Пришли и нижние, заставили Владимира Ильича выходом на кухню "уважать коллектив".
- Отстаньте от меня. Захотел я, и отдал свои карточки, свою личную собственность Аркадию. Не вмешивайтесь в мое личное дело.
- Правильно, правильно.
- А почему ему!!!
- Сами разбирайтесь, - сказал архитектор, одиноко живущий на первом этаже, - из-за всяких глупостей дергаете...
- Куда!? - рявкнул Николай, дернув его за куртку и сразу закрывая собой дверной проем.
- Идти мне милицию вызывать? - ощетинился архитектор.
- Срыгни отсюда! - распорядился Николай. - Без твоих финтифлюшек разберемся! По-братски требую разделить все, по-братски! Не аморально чтоб! А почему ему одному? Отдай!
- А нету талонов.
- А где?
- А нету.
- Единственная устойчивая валюта! Знамя по десятке идет у винного магазина, сам знаешь, полная часть талона когда на водку, а флажок, половина знамени, пять рублей! Двадцать рублей сразу устойчивой валюты, ограбил, утром сразу ограбил нас!
- А нету.
- Ты во всем виноват, - воткнула до сих пор пьяный кулак соседка под ребра Владимиру Ильичу. - Пошел бы подтерся своими карточками!
Николай погрозил кулаком на такую идею и - "не даешь?" - ударил Аркадия по рту. Архитектор, прорываясь через баб, рванул из кухни. Бить начали и Владимира Ильича, "а вот за то и за все, раз не понимаешь!"
Пенсионер Аркадий поздним вечером плакал. Так долго ходил записываться в очередь на постановку мостов слева на нижней челюсти и слева на верхней, - выбили. Зуб впереди открошился. Лицо болело полностью, в синяках, грудь болела и бок - сильно, потому что сшибали на пол и пинали.
Недавно так же пинали и били дубинками в камере милиционеры, когда под хмельком возле кладбища останавливал попутку да затормозила милицейская машина, а садиться к ним не хотел.
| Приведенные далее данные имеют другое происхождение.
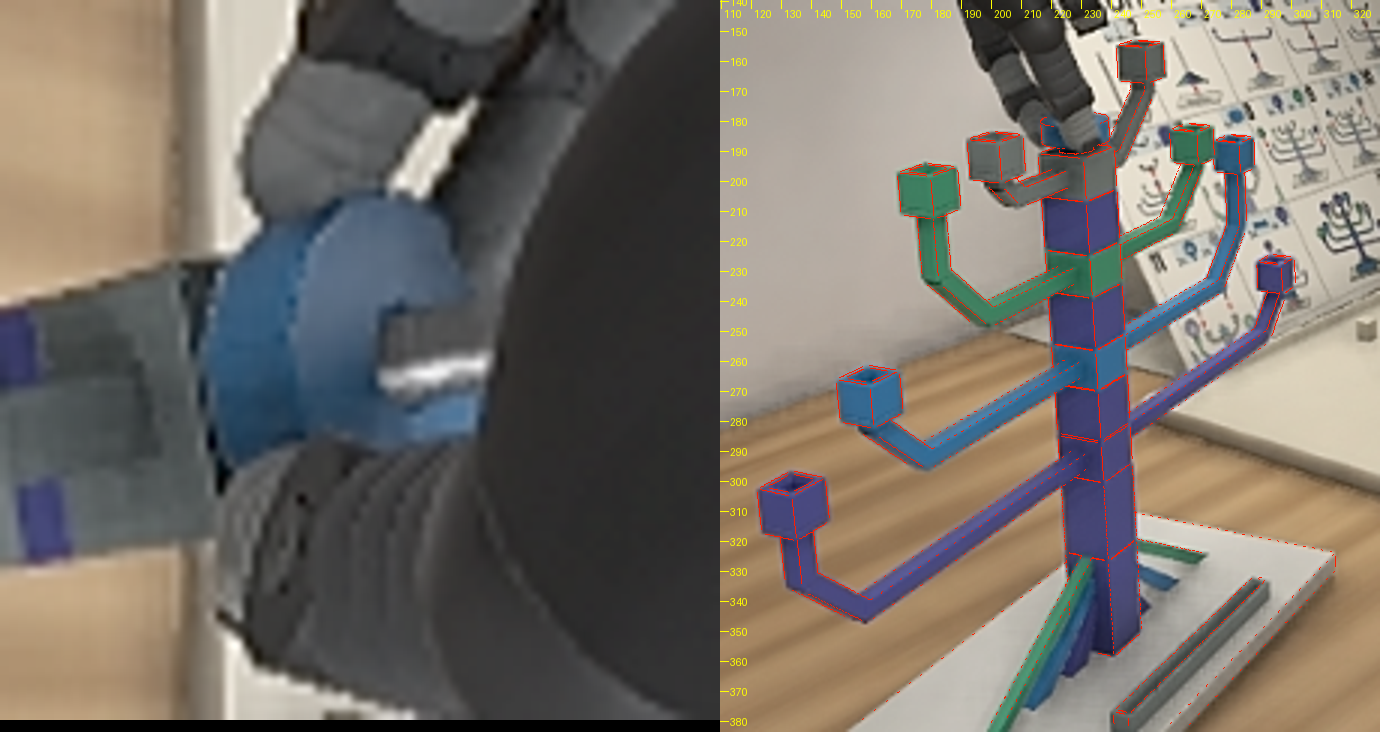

Жену похоронил несколько лет назад. Сын, выросший тут с мальства, в одной и той же комнаткой квартиры не увидевший, пошел с семнадцати по лагерям и осталась от него справка о смерти.
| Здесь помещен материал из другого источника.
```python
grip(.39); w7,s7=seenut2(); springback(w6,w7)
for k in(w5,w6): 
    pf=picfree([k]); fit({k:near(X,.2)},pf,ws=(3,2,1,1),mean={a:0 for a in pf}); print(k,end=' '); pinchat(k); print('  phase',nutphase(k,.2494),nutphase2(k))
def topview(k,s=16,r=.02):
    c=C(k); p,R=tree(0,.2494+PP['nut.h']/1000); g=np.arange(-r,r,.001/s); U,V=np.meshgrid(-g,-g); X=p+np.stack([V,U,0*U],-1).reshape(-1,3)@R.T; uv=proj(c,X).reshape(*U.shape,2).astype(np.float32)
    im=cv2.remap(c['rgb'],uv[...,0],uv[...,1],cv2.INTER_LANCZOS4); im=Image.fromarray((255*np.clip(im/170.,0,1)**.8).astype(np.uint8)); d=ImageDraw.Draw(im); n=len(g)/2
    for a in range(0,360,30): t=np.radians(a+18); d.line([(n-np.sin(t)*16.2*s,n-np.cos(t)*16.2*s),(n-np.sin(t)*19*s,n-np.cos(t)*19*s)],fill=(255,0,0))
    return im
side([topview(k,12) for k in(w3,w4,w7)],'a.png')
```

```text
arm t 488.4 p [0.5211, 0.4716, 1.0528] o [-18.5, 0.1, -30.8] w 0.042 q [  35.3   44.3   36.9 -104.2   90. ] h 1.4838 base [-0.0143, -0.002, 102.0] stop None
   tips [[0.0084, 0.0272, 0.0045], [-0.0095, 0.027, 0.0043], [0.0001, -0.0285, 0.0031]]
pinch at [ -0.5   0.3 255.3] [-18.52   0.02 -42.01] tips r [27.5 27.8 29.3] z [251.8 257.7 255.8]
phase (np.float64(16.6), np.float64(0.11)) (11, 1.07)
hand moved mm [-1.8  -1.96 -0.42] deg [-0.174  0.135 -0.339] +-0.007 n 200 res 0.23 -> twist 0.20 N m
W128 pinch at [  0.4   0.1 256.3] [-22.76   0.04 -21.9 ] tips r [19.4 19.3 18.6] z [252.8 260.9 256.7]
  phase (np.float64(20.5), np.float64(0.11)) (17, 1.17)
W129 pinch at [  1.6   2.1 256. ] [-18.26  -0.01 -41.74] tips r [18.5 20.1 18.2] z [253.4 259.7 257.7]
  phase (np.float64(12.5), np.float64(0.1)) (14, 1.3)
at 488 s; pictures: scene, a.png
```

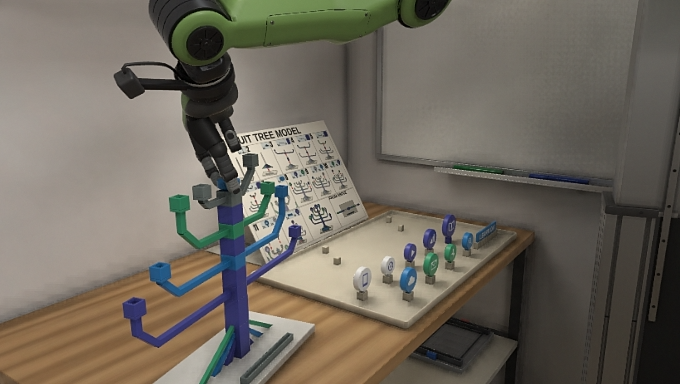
Старик выпил еще полстакана и задремал. Чего-то привиделось, позвали. Блеснуло теплом с той стороны, куда позвали.
Принес из кладовки запасные пятилитровые красные баллоны с газом, полные, на днях заменил, чтобы до весны почти что хватило. Составил группой, один на другой. Попрощался с документом о смерти жены, с надеждой встретиться, и со второй справкой, о смерти сына. Открыл кран ближнего, и чиркнул спичкой.
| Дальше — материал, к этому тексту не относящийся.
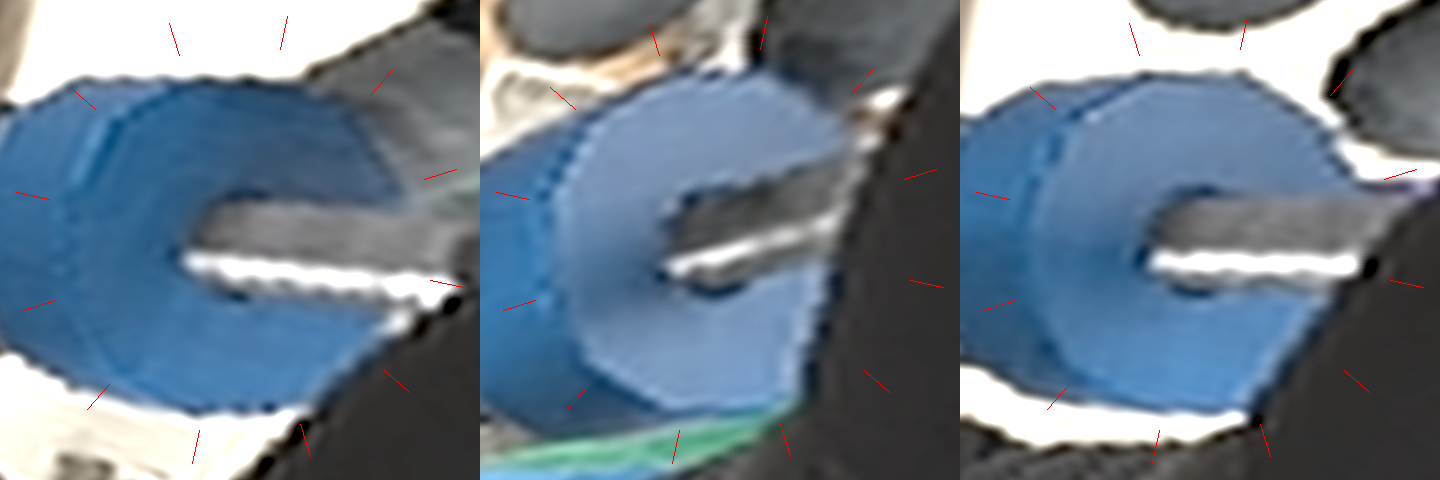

Владимир Ильич, поздно пришедший от знакомых, давно знающих, как правильно понимать Евангелие, стоял под редким летящим снегом и смотрел, как пожарные тушили гору чего-то на месте его дома и поливали предупредительно темное зеркалье окон и пилоты верховного в городе дома-дворца, спасая от загорания. Дворец теперь смотрелся сразу на особняк профсоюзного правительства, дом жилой, для людей, не мешал. "Со всего дома люди погибли, погибли, не выбежал никто, никто", - слышалось оттуда и оттуда, от наблюдающих.
Понемногу прояснилось понятое: Дворец горисполкома - это не дом, а летающая тарелка, при неудачном приземлении спалившая двухэтажную избу, а люди, соседи, все там, за пилонами бетонными, там, там, пусть и подопытными кроликами в открытую теперь - зато живы. Те, с других планет, все умеют...
Боясь остаться в одиночестве на всей Земле, Владимир Ильич поднялся по гранитным длинным и широким ступеням, но офицеры милиции потребовали спецпропуск, "в связи с возникшей экстремальной ситуацией, возможно являющейся откликом на положение в Нагорном Карабахе и в целом по стране".
Владимир Ильич взвыл и рухнул посреди площади, боясь жить без пропуска, спец, без соседей, талонов, общей кухни, не тоскливой сейчас, улицы своей, улиц всех соседних, реки, города, лесов, облаков, фиолетово-голубой дымки над человеческой планетой, красивой, как видели ее иные космонавты оттуда...
Отлетев так далеко, в самый Космос, вспомнила Душа безхозяйственную, по-дурацки разрушенную жизнь в России, подумала о всех незнающих, куда жить-то, в сторону какую, о стареньких нищих, о малых деточках, растущих среди бурьянов всех революций, - возвернулась Душа в тело Владимира Ильича, и поднялся он с края площадки, отряхнулся от копоти, и потащился поднимать из-под сажи бревна с пепелища, расчищать свою погорелыцину в крае Вятском под новую какую-то жизнь.